17 junho 2014

A invenção das letras

Jô Amado

O Diário, de Vitória, era, como se dizia na época, um jornal ‘a quente’. A composição era feita por linotipos, à base de chumbo. E os patrões não tinham muito interesse em renovar os tipos porque, àquela época, praticamente já só se trabalhava com a impressão em offset. A escassez de tipos transformava o fechamento de cada edição em uma experiência absolutamente surrealista.
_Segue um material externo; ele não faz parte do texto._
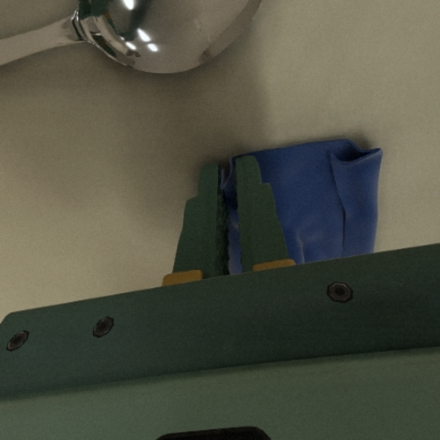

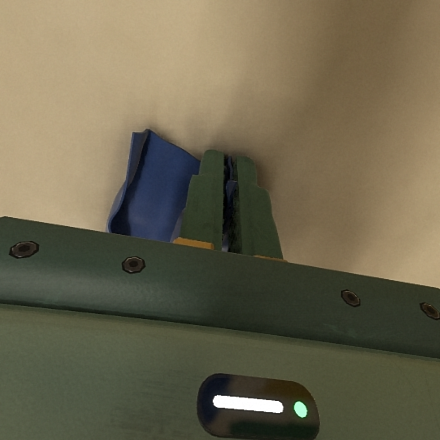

Em geral, éramos o Luzimar e eu que fechávamos a edição. A redação ficava no andar de cima – uma espécie de mezanino – e a oficina, no de baixo. As laudas das matérias eram enviadas por uma engrenagem que funcionava como um mini-elevador. Mandávamos, normalmente, as matérias correspondentes a uma página. Descidas as matérias, passavam-se uns minutos e o Nilson, ou o Alemão, berravam lá de baixo:

Olha, corpo 48, só tem dois ‘a’ em caixa baixa e dois em caixa alta para a capa! Corpo 36, só três ‘e’ em caixa baixa!

E nós tínhamos que inventar títulos com os tipos disponíveis.

Fonte: Amado, J. & Moreira, R. 2004. Palavras. SP, Edição dos Autores.